Terlihat sebuah bayangan wanita yang terik karena disinari matahari, membuat mata Tsukuyomi sakit. Ia sadar bahwa wanita itu mengeluarkan sebuah senjata dan mengarahkannya, di kedepankannya tongkat itu dan menghalangi serangan dari dewa-dewi saudaranya. Dengan penuh harapan, Tsukuyomi menahan serangan itu menggunakan tongkat dan…

Semuanya hilang dan berubah menjadi kunang-kunang bercahaya terang.

Semua kembali ke langit, namun tongkat itu tak berada di tangan siapa pun. Rencana Tsukuyomi berhasil.
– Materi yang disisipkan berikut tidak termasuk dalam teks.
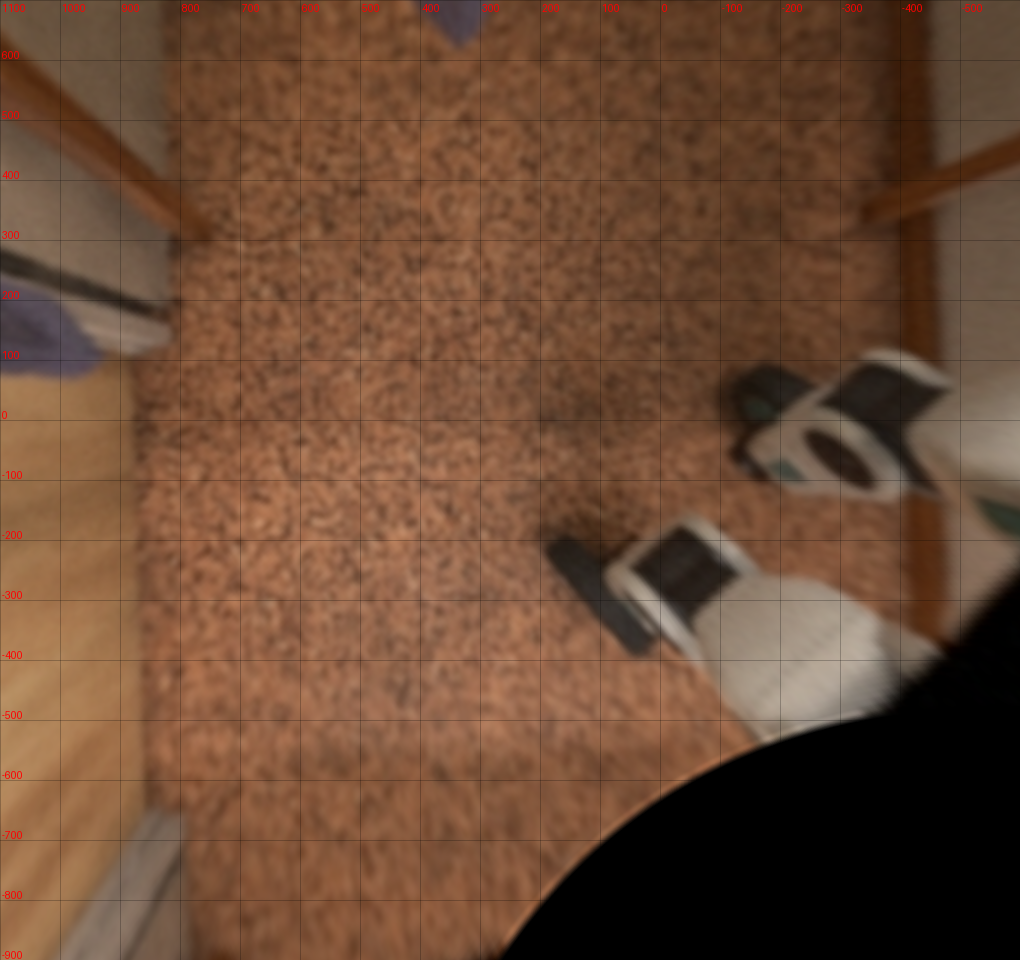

Matahari, bulan, angin, laut dan elemen lain seharusnya bisa berdampingan. Itulah yang diharapkan oleh manusia. Jika bulan yang mendominasi, maka tidak akan ada elemen lain begitu juga sebaliknya. Dewa ditakdirkan untuk membuat kebahagiaan untuk manusia bukan untuk siapa yang paling di agungkan. Pada akhirnya tujuan Tsukuyomi yang sebenarnya terwujud, matahari, bulan dan elemen lain bisa berdampingan.

“Dominasi menciptakan kesengsaraan tapi kesetaraan menciptakan ketentraman.”